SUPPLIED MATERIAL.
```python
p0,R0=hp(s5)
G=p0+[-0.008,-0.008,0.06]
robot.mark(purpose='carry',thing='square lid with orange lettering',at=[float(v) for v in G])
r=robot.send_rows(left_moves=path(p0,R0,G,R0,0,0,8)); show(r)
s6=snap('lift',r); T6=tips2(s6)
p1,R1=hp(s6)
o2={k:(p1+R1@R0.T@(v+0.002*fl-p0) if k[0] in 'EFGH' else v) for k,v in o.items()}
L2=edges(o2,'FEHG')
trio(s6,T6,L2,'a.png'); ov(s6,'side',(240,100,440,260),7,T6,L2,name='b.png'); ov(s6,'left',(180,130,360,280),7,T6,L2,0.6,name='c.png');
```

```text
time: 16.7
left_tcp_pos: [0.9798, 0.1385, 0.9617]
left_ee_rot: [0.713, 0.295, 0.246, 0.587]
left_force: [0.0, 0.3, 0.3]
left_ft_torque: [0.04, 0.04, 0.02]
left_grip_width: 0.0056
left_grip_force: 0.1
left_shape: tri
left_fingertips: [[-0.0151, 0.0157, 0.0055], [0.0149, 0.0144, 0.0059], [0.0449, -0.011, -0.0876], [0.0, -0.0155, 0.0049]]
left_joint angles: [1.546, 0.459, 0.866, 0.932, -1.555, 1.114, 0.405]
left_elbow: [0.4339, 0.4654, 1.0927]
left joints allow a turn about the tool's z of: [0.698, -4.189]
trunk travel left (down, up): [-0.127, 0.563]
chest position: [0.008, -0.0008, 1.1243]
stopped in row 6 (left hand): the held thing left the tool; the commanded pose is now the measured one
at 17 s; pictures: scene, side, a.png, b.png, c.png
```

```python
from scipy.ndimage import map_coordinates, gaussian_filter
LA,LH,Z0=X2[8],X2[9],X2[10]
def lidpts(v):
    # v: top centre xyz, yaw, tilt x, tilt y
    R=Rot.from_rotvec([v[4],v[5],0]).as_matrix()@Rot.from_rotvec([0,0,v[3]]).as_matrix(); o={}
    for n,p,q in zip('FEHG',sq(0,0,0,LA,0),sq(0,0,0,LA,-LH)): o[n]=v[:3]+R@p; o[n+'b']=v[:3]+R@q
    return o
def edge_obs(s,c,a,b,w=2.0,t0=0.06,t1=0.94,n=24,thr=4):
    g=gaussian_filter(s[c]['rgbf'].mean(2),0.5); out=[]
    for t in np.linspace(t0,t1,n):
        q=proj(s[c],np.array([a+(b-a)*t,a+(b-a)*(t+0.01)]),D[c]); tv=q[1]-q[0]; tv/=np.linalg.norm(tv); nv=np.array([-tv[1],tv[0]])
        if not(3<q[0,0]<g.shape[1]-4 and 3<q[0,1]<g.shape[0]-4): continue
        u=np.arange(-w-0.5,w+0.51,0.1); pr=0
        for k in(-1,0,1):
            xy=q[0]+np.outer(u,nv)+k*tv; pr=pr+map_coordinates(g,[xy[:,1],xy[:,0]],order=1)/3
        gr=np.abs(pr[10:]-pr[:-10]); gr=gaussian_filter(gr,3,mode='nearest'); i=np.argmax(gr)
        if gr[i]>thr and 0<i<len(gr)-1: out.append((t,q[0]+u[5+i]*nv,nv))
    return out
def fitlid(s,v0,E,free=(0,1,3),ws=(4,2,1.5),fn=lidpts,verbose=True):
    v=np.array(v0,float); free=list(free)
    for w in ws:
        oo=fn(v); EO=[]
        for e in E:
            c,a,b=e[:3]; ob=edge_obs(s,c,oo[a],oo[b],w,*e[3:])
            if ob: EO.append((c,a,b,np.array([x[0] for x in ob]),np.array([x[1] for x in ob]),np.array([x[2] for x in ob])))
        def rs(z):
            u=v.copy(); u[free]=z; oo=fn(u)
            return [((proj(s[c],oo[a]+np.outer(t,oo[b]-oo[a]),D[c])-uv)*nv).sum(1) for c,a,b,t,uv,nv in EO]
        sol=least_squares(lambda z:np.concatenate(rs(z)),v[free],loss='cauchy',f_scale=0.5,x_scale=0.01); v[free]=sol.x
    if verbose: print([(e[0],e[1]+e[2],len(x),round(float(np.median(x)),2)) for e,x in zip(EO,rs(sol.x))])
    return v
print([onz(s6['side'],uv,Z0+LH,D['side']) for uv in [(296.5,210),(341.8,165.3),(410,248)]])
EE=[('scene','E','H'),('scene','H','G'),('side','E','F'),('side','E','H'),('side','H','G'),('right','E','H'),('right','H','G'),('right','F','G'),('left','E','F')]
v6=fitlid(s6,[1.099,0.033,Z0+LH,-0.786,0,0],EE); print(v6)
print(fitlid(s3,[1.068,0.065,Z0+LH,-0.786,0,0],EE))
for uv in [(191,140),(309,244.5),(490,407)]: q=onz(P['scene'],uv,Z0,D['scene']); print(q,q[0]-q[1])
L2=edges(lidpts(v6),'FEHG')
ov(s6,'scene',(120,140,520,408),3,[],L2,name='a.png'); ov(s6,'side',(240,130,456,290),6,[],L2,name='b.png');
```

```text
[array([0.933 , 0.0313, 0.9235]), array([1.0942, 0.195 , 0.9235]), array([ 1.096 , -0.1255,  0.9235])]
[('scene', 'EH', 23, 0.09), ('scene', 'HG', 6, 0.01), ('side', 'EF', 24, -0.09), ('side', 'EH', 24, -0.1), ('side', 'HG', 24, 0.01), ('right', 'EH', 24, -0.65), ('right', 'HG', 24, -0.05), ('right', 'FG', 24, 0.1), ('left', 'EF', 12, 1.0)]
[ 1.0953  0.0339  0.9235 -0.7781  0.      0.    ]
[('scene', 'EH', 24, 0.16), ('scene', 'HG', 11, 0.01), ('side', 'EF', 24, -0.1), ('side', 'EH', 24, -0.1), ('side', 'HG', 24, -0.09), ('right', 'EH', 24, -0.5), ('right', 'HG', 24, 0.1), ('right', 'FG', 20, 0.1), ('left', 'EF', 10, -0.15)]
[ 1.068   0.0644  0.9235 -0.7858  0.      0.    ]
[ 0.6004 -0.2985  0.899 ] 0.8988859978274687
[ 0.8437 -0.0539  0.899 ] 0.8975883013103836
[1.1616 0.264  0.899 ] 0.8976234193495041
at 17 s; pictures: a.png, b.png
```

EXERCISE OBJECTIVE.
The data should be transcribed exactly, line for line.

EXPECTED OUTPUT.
```python
p0,R0=hp(s5)
G=p0+[-0.008,-0.008,0.06]
robot.mark(purpose='carry',thing='square lid with orange lettering',at=[float(v) for v in G])
r=robot.send_rows(left_moves=path(p0,R0,G,R0,0,0,8)); show(r)
s6=snap('lift',r); T6=tips2(s6)
p1,R1=hp(s6)
o2={k:(p1+R1@R0.T@(v+0.002*fl-p0) if k[0] in 'EFGH' else v) for k,v in o.items()}
L2=edges(o2,'FEHG')
trio(s6,T6,L2,'a.png'); ov(s6,'side',(240,100,440,260),7,T6,L2,name='b.png'); ov(s6,'left',(180,130,360,280),7,T6,L2,0.6,name='c.png');
```

```text
time: 16.7
left_tcp_pos: [0.9798, 0.1385, 0.9617]
left_ee_rot: [0.713, 0.295, 0.246, 0.587]
left_force: [0.0, 0.3, 0.3]
left_ft_torque: [0.04, 0.04, 0.02]
left_grip_width: 0.0056
left_grip_force: 0.1
left_shape: tri
left_fingertips: [[-0.0151, 0.0157, 0.0055], [0.0149, 0.0144, 0.0059], [0.0449, -0.011, -0.0876], [0.0, -0.0155, 0.0049]]
left_joint angles: [1.546, 0.459, 0.866, 0.932, -1.555, 1.114, 0.405]
left_elbow: [0.4339, 0.4654, 1.0927]
left joints allow a turn about the tool's z of: [0.698, -4.189]
trunk travel left (down, up): [-0.127, 0.563]
chest position: [0.008, -0.0008, 1.1243]
stopped in row 6 (left hand): the held thing left the tool; the commanded pose is now the measured one
at 17 s; pictures: scene, side, a.png, b.png, c.png
```

```python
from scipy.ndimage import map_coordinates, gaussian_filter
LA,LH,Z0=X2[8],X2[9],X2[10]
def lidpts(v):
    # v: top centre xyz, yaw, tilt x, tilt y
    R=Rot.from_rotvec([v[4],v[5],0]).as_matrix()@Rot.from_rotvec([0,0,v[3]]).as_matrix(); o={}
    for n,p,q in zip('FEHG',sq(0,0,0,LA,0),sq(0,0,0,LA,-LH)): o[n]=v[:3]+R@p; o[n+'b']=v[:3]+R@q
    return o
def edge_obs(s,c,a,b,w=2.0,t0=0.06,t1=0.94,n=24,thr=4):
    g=gaussian_filter(s[c]['rgbf'].mean(2),0.5); out=[]
    for t in np.linspace(t0,t1,n):
        q=proj(s[c],np.array([a+(b-a)*t,a+(b-a)*(t+0.01)]),D[c]); tv=q[1]-q[0]; tv/=np.linalg.norm(tv); nv=np.array([-tv[1],tv[0]])
        if not(3<q[0,0]<g.shape[1]-4 and 3<q[0,1]<g.shape[0]-4): continue
        u=np.arange(-w-0.5,w+0.51,0.1); pr=0
        for k in(-1,0,1):
            xy=q[0]+np.outer(u,nv)+k*tv; pr=pr+map_coordinates(g,[xy[:,1],xy[:,0]],order=1)/3
        gr=np.abs(pr[10:]-pr[:-10]); gr=gaussian_filter(gr,3,mode='nearest'); i=np.argmax(gr)
        if gr[i]>thr and 0<i<len(gr)-1: out.append((t,q[0]+u[5+i]*nv,nv))
    return out
def fitlid(s,v0,E,free=(0,1,3),ws=(4,2,1.5),fn=lidpts,verbose=True):
    v=np.array(v0,float); free=list(free)
    for w in ws:
        oo=fn(v); EO=[]
        for e in E:
            c,a,b=e[:3]; ob=edge_obs(s,c,oo[a],oo[b],w,*e[3:])
            if ob: EO.append((c,a,b,np.array([x[0] for x in ob]),np.array([x[1] for x in ob]),np.array([x[2] for x in ob])))
        def rs(z):
            u=v.copy(); u[free]=z; oo=fn(u)
            return [((proj(s[c],oo[a]+np.outer(t,oo[b]-oo[a]),D[c])-uv)*nv).sum(1) for c,a,b,t,uv,nv in EO]
        sol=least_squares(lambda z:np.concatenate(rs(z)),v[free],loss='cauchy',f_scale=0.5,x_scale=0.01); v[free]=sol.x
    if verbose: print([(e[0],e[1]+e[2],len(x),round(float(np.median(x)),2)) for e,x in zip(EO,rs(sol.x))])
    return v
print([onz(s6['side'],uv,Z0+LH,D['side']) for uv in [(296.5,210),(341.8,165.3),(410,248)]])
EE=[('scene','E','H'),('scene','H','G'),('side','E','F'),('side','E','H'),('side','H','G'),('right','E','H'),('right','H','G'),('right','F','G'),('left','E','F')]
v6=fitlid(s6,[1.099,0.033,Z0+LH,-0.786,0,0],EE); print(v6)
print(fitlid(s3,[1.068,0.065,Z0+LH,-0.786,0,0],EE))
for uv in [(191,140),(309,244.5),(490,407)]: q=onz(P['scene'],uv,Z0,D['scene']); print(q,q[0]-q[1])
L2=edges(lidpts(v6),'FEHG')
ov(s6,'scene',(120,140,520,408),3,[],L2,name='a.png'); ov(s6,'side',(240,130,456,290),6,[],L2,name='b.png');
```

```text
[array([0.933 , 0.0313, 0.9235]), array([1.0942, 0.195 , 0.9235]), array([ 1.096 , -0.1255,  0.9235])]
[('scene', 'EH', 23, 0.09), ('scene', 'HG', 6, 0.01), ('side', 'EF', 24, -0.09), ('side', 'EH', 24, -0.1), ('side', 'HG', 24, 0.01), ('right', 'EH', 24, -0.65), ('right', 'HG', 24, -0.05), ('right', 'FG', 24, 0.1), ('left', 'EF', 12, 1.0)]
[ 1.0953  0.0339  0.9235 -0.7781  0.      0.    ]
[('scene', 'EH', 24, 0.16), ('scene', 'HG', 11, 0.01), ('side', 'EF', 24, -0.1), ('side', 'EH', 24, -0.1), ('side', 'HG', 24, -0.09), ('right', 'EH', 24, -0.5), ('right', 'HG', 24, 0.1), ('right', 'FG', 20, 0.1), ('left', 'EF', 10, -0.15)]
[ 1.068   0.0644  0.9235 -0.7858  0.      0.    ]
[ 0.6004 -0.2985  0.899 ] 0.8988859978274687
[ 0.8437 -0.0539  0.899 ] 0.8975883013103836
[1.1616 0.264  0.899 ] 0.8976234193495041
at 17 s; pictures: a.png, b.png
```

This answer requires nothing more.